Con esa palabra, dicha con una sonrisa, Angelica se durmió casi al instante. Y casi inmediatamente después, entró Joseph, que venía del salón a buscar a su mujer. Preguntó si la niña no estaba aún dormida.
—Está a punto de dormirse —replicó Constance. Poco rato después, él bajó de su dormitorio a buscarla, y ella dijo—: Me quedaré sólo un momento más. —Y fingió ocuparse en arreglar la ropa de Angelica en el armario.
Él volvió a marcharse.
Una nueva grieta había aparecido en el panel posterior del armario, y ella sintió que la pieza cedía al tocarla.
Ella lo oía pasear por la habitación de arriba, y el armario ropero se sacudía, y ella supo que si él iba a buscarla por tercera vez, lo único que eso podía significar era que sus once meses de paciencia habían llegado a su fin, y que el tiempo que ella había ganado con sus mentiras unas noches antes se había acabado. Él arriesgaría la vida de su mujer por su deseo.
Oyó sus pasos, que descendían, y absurdamente se sintió como una niña a la que fueran a reñir. No se veía capaz de encontrar una excusa: las ropas arregladas, la ventana cerrada, las sábanas ordenadas, los libros guardados, la niña roncando, sus pasos en el pasillo...
—¿Cuándo me harás el favor de regresar al lugar que te corresponde?
Hacía mal en resistirse. No podía decir nada en su defensa, con la cama de la niña entre ellos, más que citar una y otra vez las advertencias de los médicos.
—Se lo he prometido a la niña... —empezó a decir tontamente.
Permaneció sentada en la silla Edwards de seda azul hasta que la amenaza de su marido sobre ella desapareció silenciosamente. Sin conseguir agradar a nadie, trataba de resistirse al sueño. Cuando ya no pudo resistir más, soñó que se resistía al sueño. Estaba en cuclillas en un enorme jardín detrás de una casa. La alta hierba se deslizaba por debajo de la falda de su camisón y le hacía cosquillas en las piernas, produciéndole rojeces en la piel. Ella se prometió permanecer en la hierba y no dormirse nunca, como hacen los adultos y exigen a los niños que hagan. Tenía frío, y lo que quedaba del sol se estaba poniendo. «Yo nunca duermo —se decía a sí misma—, porque me sentiría extraña. Parpadeo a veces, pero sólo eso.» Y entonces llegó aquel sofocante olor.
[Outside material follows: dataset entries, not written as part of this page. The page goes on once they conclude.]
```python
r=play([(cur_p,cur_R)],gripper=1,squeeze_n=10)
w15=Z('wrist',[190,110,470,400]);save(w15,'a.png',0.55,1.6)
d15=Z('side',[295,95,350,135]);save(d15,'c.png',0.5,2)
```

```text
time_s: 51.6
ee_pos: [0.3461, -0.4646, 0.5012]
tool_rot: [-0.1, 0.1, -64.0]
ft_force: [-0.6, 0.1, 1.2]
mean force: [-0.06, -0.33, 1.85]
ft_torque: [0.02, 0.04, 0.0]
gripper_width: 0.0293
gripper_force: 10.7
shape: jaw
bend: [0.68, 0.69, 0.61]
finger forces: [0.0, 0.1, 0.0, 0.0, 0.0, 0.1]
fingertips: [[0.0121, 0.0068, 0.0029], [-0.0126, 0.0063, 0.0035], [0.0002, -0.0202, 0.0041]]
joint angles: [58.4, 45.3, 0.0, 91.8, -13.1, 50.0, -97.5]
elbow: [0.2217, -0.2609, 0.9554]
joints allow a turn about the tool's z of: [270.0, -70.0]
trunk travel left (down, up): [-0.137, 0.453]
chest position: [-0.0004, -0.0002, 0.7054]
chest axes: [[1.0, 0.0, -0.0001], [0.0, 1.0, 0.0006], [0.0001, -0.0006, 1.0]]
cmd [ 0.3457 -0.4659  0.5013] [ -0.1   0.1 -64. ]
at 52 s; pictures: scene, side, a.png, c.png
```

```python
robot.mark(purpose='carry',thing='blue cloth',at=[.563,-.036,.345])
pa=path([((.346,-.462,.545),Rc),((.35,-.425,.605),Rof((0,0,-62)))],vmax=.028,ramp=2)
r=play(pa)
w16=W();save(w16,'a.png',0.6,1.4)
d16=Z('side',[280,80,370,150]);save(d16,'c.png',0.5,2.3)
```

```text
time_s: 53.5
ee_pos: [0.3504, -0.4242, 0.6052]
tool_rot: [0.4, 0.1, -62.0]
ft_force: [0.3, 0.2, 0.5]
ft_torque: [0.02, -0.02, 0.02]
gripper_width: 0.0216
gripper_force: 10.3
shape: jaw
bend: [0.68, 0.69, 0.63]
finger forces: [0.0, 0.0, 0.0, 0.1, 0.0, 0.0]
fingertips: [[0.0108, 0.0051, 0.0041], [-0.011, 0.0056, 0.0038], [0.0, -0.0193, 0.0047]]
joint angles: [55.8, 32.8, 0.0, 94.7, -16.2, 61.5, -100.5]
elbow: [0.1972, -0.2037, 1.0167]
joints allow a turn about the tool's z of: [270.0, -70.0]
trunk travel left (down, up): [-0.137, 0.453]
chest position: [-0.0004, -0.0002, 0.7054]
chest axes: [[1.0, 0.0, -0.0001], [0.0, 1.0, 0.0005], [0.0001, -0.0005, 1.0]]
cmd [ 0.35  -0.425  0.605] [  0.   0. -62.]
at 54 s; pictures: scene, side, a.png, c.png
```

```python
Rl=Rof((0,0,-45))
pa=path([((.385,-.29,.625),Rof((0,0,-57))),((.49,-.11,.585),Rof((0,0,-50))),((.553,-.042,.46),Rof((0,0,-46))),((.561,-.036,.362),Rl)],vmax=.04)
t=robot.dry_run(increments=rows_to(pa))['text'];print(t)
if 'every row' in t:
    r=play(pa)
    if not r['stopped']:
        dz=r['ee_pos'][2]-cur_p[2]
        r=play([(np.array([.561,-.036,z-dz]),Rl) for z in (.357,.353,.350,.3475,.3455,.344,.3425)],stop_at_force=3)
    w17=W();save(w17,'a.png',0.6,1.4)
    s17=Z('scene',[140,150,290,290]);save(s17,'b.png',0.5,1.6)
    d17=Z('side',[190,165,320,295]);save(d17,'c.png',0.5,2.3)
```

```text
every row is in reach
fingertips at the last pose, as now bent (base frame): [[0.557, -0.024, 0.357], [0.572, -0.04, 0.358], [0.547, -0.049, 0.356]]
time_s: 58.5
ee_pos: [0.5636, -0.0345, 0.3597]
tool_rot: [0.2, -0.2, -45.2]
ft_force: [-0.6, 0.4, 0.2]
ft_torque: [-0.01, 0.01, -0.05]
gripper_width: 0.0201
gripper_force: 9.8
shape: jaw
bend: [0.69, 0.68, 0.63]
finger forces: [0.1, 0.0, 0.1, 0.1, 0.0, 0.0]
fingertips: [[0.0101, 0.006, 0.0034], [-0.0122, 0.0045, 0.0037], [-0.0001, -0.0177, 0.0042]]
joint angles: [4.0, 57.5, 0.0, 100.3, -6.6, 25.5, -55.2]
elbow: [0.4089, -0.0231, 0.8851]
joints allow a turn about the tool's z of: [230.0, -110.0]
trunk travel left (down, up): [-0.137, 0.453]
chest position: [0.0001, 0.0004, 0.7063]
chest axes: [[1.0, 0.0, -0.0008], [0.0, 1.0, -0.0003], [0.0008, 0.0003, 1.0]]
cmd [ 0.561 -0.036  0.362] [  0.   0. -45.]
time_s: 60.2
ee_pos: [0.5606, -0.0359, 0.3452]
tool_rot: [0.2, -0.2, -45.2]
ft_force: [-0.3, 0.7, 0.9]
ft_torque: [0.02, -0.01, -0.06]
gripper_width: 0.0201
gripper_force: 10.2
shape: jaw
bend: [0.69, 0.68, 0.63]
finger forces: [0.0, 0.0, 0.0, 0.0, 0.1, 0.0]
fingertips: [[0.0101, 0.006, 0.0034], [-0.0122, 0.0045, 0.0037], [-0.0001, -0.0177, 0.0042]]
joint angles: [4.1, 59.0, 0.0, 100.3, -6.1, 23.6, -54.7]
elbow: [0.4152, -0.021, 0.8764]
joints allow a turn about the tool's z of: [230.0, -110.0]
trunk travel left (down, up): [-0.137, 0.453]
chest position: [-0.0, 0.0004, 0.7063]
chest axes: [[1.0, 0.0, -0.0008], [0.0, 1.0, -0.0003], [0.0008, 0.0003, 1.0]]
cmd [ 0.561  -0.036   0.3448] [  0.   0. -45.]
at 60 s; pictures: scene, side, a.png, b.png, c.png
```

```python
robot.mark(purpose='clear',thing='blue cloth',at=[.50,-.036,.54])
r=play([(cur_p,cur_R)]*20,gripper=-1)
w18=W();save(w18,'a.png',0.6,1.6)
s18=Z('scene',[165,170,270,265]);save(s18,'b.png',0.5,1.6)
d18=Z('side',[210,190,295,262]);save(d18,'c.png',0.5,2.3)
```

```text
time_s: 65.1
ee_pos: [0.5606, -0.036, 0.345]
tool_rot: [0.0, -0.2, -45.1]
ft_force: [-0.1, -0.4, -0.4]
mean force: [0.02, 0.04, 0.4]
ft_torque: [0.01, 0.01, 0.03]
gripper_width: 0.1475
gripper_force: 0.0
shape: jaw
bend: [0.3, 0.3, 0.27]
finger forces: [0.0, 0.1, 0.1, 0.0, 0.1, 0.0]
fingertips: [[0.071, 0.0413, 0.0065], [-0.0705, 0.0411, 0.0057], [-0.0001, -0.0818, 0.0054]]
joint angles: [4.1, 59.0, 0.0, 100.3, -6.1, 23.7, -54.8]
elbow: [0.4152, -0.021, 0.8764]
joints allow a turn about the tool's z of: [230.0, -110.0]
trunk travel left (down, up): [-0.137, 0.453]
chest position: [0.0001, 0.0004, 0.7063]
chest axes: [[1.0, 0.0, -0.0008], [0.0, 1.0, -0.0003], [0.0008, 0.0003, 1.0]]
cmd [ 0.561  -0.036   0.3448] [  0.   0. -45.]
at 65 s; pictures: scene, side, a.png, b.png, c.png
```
Angelica se estiró hacia su madre desde el borde de la cama.
—Lo ves —la acusó, su cara hinchada todavía por su viaje nocturno—. ¿Ves? Te has dormido. Me lo prometiste. Una mamá buena no me dejaría sola.
Con la Princesa Elisabeth sujeta en su mano, Angelica pasó corriendo por el lado de su madre para ir a donde estaba Nora y pedirle su leche y su bollo matinales. Su malhumor tardó en desaparecer y Constance tuvo que enfrentarse durante el desayuno a la ira conjunta de la niña y de Joseph.